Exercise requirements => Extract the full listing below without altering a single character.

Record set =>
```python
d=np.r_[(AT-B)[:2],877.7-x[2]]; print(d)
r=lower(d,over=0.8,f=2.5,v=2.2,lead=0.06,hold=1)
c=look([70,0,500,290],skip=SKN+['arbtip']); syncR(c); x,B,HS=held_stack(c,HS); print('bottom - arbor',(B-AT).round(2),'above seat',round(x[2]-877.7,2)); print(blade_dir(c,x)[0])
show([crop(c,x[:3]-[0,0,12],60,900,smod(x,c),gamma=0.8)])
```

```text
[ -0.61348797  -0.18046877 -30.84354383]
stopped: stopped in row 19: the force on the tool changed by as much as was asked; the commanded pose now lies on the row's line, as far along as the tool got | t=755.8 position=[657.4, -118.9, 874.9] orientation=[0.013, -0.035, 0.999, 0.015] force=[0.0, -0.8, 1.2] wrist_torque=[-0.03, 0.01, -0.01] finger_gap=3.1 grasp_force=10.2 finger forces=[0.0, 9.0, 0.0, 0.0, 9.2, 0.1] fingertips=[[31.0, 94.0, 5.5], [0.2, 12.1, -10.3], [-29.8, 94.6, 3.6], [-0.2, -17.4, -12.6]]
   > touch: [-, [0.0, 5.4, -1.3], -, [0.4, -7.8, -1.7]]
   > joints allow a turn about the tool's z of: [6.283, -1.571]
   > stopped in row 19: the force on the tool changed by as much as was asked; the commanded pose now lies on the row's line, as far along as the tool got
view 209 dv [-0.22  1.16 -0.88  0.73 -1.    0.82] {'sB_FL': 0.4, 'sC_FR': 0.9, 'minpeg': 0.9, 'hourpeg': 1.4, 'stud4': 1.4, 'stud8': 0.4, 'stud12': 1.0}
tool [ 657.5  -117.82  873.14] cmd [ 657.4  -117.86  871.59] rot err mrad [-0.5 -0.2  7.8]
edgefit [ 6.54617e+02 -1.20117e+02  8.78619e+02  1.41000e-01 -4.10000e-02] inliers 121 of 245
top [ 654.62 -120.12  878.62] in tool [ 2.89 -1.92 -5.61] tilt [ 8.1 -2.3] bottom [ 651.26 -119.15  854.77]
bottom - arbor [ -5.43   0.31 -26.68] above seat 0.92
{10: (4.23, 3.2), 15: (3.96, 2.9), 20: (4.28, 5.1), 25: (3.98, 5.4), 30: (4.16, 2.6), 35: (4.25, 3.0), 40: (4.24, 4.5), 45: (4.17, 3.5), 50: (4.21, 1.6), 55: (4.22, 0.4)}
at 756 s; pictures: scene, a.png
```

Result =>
```python
d=np.r_[(AT-B)[:2],877.7-x[2]]; print(d)
r=lower(d,over=0.8,f=2.5,v=2.2,lead=0.06,hold=1)
c=look([70,0,500,290],skip=SKN+['arbtip']); syncR(c); x,B,HS=held_stack(c,HS); print('bottom - arbor',(B-AT).round(2),'above seat',round(x[2]-877.7,2)); print(blade_dir(c,x)[0])
show([crop(c,x[:3]-[0,0,12],60,900,smod(x,c),gamma=0.8)])
```

```text
[ -0.61348797  -0.18046877 -30.84354383]
stopped: stopped in row 19: the force on the tool changed by as much as was asked; the commanded pose now lies on the row's line, as far along as the tool got | t=755.8 position=[657.4, -118.9, 874.9] orientation=[0.013, -0.035, 0.999, 0.015] force=[0.0, -0.8, 1.2] wrist_torque=[-0.03, 0.01, -0.01] finger_gap=3.1 grasp_force=10.2 finger forces=[0.0, 9.0, 0.0, 0.0, 9.2, 0.1] fingertips=[[31.0, 94.0, 5.5], [0.2, 12.1, -10.3], [-29.8, 94.6, 3.6], [-0.2, -17.4, -12.6]]
   > touch: [-, [0.0, 5.4, -1.3], -, [0.4, -7.8, -1.7]]
   > joints allow a turn about the tool's z of: [6.283, -1.571]
   > stopped in row 19: the force on the tool changed by as much as was asked; the commanded pose now lies on the row's line, as far along as the tool got
view 209 dv [-0.22  1.16 -0.88  0.73 -1.    0.82] {'sB_FL': 0.4, 'sC_FR': 0.9, 'minpeg': 0.9, 'hourpeg': 1.4, 'stud4': 1.4, 'stud8': 0.4, 'stud12': 1.0}
tool [ 657.5  -117.82  873.14] cmd [ 657.4  -117.86  871.59] rot err mrad [-0.5 -0.2  7.8]
edgefit [ 6.54617e+02 -1.20117e+02  8.78619e+02  1.41000e-01 -4.10000e-02] inliers 121 of 245
top [ 654.62 -120.12  878.62] in tool [ 2.89 -1.92 -5.61] tilt [ 8.1 -2.3] bottom [ 651.26 -119.15  854.77]
bottom - arbor [ -5.43   0.31 -26.68] above seat 0.92
{10: (4.23, 3.2), 15: (3.96, 2.9), 20: (4.28, 5.1), 25: (3.98, 5.4), 30: (4.16, 2.6), 35: (4.25, 3.0), 40: (4.24, 4.5), 45: (4.17, 3.5), 50: (4.21, 1.6), 55: (4.22, 0.4)}
at 756 s; pictures: scene, a.png
```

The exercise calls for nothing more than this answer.